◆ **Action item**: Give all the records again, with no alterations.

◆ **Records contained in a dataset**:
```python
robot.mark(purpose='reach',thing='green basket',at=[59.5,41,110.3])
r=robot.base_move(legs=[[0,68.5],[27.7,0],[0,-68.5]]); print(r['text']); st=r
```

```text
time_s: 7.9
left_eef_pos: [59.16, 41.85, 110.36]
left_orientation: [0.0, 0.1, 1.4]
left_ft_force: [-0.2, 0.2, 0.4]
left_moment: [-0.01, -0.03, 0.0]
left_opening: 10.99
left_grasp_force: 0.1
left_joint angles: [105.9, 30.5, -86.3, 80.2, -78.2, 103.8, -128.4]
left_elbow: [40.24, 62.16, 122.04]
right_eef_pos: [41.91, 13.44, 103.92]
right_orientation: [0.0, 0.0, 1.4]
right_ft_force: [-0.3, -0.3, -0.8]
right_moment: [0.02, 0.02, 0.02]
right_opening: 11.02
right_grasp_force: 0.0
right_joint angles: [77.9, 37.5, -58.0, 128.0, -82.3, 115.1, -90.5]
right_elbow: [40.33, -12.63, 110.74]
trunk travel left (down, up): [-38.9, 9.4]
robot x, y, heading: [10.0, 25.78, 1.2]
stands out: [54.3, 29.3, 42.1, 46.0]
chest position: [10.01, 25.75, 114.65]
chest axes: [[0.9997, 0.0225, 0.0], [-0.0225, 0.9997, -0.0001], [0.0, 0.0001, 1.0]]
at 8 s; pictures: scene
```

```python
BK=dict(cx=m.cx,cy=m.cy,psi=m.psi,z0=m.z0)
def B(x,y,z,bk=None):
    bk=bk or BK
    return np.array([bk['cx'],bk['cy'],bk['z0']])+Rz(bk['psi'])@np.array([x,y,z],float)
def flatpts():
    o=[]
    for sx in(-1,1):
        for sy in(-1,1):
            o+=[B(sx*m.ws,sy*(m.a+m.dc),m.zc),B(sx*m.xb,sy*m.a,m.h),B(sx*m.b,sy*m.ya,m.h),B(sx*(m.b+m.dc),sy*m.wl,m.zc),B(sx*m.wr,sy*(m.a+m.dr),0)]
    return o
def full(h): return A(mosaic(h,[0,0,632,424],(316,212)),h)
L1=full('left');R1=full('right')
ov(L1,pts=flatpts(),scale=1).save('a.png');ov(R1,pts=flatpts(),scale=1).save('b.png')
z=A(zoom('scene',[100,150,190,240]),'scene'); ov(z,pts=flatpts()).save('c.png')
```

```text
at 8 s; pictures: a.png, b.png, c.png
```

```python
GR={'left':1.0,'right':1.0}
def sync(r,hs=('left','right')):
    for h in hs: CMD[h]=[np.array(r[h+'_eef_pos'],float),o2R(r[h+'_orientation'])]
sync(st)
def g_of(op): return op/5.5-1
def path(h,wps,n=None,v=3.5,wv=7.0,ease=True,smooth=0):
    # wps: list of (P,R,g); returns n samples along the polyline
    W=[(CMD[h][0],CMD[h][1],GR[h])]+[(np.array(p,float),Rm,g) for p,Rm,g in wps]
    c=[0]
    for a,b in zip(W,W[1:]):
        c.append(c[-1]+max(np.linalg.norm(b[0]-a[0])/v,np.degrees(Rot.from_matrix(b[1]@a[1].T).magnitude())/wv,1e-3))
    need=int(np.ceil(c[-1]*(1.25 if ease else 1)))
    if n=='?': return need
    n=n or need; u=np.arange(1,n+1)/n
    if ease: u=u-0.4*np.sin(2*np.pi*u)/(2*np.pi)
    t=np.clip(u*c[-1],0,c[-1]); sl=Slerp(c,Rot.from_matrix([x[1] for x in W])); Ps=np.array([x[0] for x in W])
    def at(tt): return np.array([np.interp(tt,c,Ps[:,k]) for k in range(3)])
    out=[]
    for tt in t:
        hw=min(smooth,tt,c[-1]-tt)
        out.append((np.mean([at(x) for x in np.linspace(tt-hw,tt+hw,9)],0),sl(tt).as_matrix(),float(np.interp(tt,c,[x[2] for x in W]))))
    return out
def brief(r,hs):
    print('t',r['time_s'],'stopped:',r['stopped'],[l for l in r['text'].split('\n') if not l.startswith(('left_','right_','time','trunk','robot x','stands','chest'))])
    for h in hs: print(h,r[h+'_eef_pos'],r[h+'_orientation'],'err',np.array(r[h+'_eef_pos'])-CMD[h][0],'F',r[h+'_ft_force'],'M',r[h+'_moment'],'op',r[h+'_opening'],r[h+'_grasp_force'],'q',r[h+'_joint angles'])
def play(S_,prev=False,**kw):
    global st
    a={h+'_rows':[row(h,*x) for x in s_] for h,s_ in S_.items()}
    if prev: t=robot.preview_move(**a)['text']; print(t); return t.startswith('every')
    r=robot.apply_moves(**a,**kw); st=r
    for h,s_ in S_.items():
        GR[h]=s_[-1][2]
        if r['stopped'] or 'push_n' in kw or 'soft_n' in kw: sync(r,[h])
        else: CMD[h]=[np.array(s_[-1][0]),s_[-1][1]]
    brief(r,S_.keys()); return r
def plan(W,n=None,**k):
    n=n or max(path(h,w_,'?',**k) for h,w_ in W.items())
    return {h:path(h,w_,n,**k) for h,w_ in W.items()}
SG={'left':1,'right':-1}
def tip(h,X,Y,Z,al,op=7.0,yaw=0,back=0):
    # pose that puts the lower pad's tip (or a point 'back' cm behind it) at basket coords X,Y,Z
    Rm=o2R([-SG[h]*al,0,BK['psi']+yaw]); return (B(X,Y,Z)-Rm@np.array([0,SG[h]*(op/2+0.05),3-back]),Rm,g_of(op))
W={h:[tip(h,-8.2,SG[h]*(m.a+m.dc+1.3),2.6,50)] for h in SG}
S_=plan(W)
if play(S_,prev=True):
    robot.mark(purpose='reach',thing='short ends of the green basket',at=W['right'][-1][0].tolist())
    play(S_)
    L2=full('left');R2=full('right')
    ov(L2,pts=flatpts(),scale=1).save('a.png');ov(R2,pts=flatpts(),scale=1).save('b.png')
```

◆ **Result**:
```python
robot.mark(purpose='reach',thing='green basket',at=[59.5,41,110.3])
r=robot.base_move(legs=[[0,68.5],[27.7,0],[0,-68.5]]); print(r['text']); st=r
```

```text
time_s: 7.9
left_eef_pos: [59.16, 41.85, 110.36]
left_orientation: [0.0, 0.1, 1.4]
left_ft_force: [-0.2, 0.2, 0.4]
left_moment: [-0.01, -0.03, 0.0]
left_opening: 10.99
left_grasp_force: 0.1
left_joint angles: [105.9, 30.5, -86.3, 80.2, -78.2, 103.8, -128.4]
left_elbow: [40.24, 62.16, 122.04]
right_eef_pos: [41.91, 13.44, 103.92]
right_orientation: [0.0, 0.0, 1.4]
right_ft_force: [-0.3, -0.3, -0.8]
right_moment: [0.02, 0.02, 0.02]
right_opening: 11.02
right_grasp_force: 0.0
right_joint angles: [77.9, 37.5, -58.0, 128.0, -82.3, 115.1, -90.5]
right_elbow: [40.33, -12.63, 110.74]
trunk travel left (down, up): [-38.9, 9.4]
robot x, y, heading: [10.0, 25.78, 1.2]
stands out: [54.3, 29.3, 42.1, 46.0]
chest position: [10.01, 25.75, 114.65]
chest axes: [[0.9997, 0.0225, 0.0], [-0.0225, 0.9997, -0.0001], [0.0, 0.0001, 1.0]]
at 8 s; pictures: scene
```

```python
BK=dict(cx=m.cx,cy=m.cy,psi=m.psi,z0=m.z0)
def B(x,y,z,bk=None):
    bk=bk or BK
    return np.array([bk['cx'],bk['cy'],bk['z0']])+Rz(bk['psi'])@np.array([x,y,z],float)
def flatpts():
    o=[]
    for sx in(-1,1):
        for sy in(-1,1):
            o+=[B(sx*m.ws,sy*(m.a+m.dc),m.zc),B(sx*m.xb,sy*m.a,m.h),B(sx*m.b,sy*m.ya,m.h),B(sx*(m.b+m.dc),sy*m.wl,m.zc),B(sx*m.wr,sy*(m.a+m.dr),0)]
    return o
def full(h): return A(mosaic(h,[0,0,632,424],(316,212)),h)
L1=full('left');R1=full('right')
ov(L1,pts=flatpts(),scale=1).save('a.png');ov(R1,pts=flatpts(),scale=1).save('b.png')
z=A(zoom('scene',[100,150,190,240]),'scene'); ov(z,pts=flatpts()).save('c.png')
```

```text
at 8 s; pictures: a.png, b.png, c.png
```

```python
GR={'left':1.0,'right':1.0}
def sync(r,hs=('left','right')):
    for h in hs: CMD[h]=[np.array(r[h+'_eef_pos'],float),o2R(r[h+'_orientation'])]
sync(st)
def g_of(op): return op/5.5-1
def path(h,wps,n=None,v=3.5,wv=7.0,ease=True,smooth=0):
    # wps: list of (P,R,g); returns n samples along the polyline
    W=[(CMD[h][0],CMD[h][1],GR[h])]+[(np.array(p,float),Rm,g) for p,Rm,g in wps]
    c=[0]
    for a,b in zip(W,W[1:]):
        c.append(c[-1]+max(np.linalg.norm(b[0]-a[0])/v,np.degrees(Rot.from_matrix(b[1]@a[1].T).magnitude())/wv,1e-3))
    need=int(np.ceil(c[-1]*(1.25 if ease else 1)))
    if n=='?': return need
    n=n or need; u=np.arange(1,n+1)/n
    if ease: u=u-0.4*np.sin(2*np.pi*u)/(2*np.pi)
    t=np.clip(u*c[-1],0,c[-1]); sl=Slerp(c,Rot.from_matrix([x[1] for x in W])); Ps=np.array([x[0] for x in W])
    def at(tt): return np.array([np.interp(tt,c,Ps[:,k]) for k in range(3)])
    out=[]
    for tt in t:
        hw=min(smooth,tt,c[-1]-tt)
        out.append((np.mean([at(x) for x in np.linspace(tt-hw,tt+hw,9)],0),sl(tt).as_matrix(),float(np.interp(tt,c,[x[2] for x in W]))))
    return out
def brief(r,hs):
    print('t',r['time_s'],'stopped:',r['stopped'],[l for l in r['text'].split('\n') if not l.startswith(('left_','right_','time','trunk','robot x','stands','chest'))])
    for h in hs: print(h,r[h+'_eef_pos'],r[h+'_orientation'],'err',np.array(r[h+'_eef_pos'])-CMD[h][0],'F',r[h+'_ft_force'],'M',r[h+'_moment'],'op',r[h+'_opening'],r[h+'_grasp_force'],'q',r[h+'_joint angles'])
def play(S_,prev=False,**kw):
    global st
    a={h+'_rows':[row(h,*x) for x in s_] for h,s_ in S_.items()}
    if prev: t=robot.preview_move(**a)['text']; print(t); return t.startswith('every')
    r=robot.apply_moves(**a,**kw); st=r
    for h,s_ in S_.items():
        GR[h]=s_[-1][2]
        if r['stopped'] or 'push_n' in kw or 'soft_n' in kw: sync(r,[h])
        else: CMD[h]=[np.array(s_[-1][0]),s_[-1][1]]
    brief(r,S_.keys()); return r
def plan(W,n=None,**k):
    n=n or max(path(h,w_,'?',**k) for h,w_ in W.items())
    return {h:path(h,w_,n,**k) for h,w_ in W.items()}
SG={'left':1,'right':-1}
def tip(h,X,Y,Z,al,op=7.0,yaw=0,back=0):
    # pose that puts the lower pad's tip (or a point 'back' cm behind it) at basket coords X,Y,Z
    Rm=o2R([-SG[h]*al,0,BK['psi']+yaw]); return (B(X,Y,Z)-Rm@np.array([0,SG[h]*(op/2+0.05),3-back]),Rm,g_of(op))
W={h:[tip(h,-8.2,SG[h]*(m.a+m.dc+1.3),2.6,50)] for h in SG}
S_=plan(W)
if play(S_,prev=True):
    robot.mark(purpose='reach',thing='short ends of the green basket',at=W['right'][-1][0].tolist())
    play(S_)
    L2=full('left');R2=full('right')
    ov(L2,pts=flatpts(),scale=1).save('a.png');ov(R2,pts=flatpts(),scale=1).save('b.png')
```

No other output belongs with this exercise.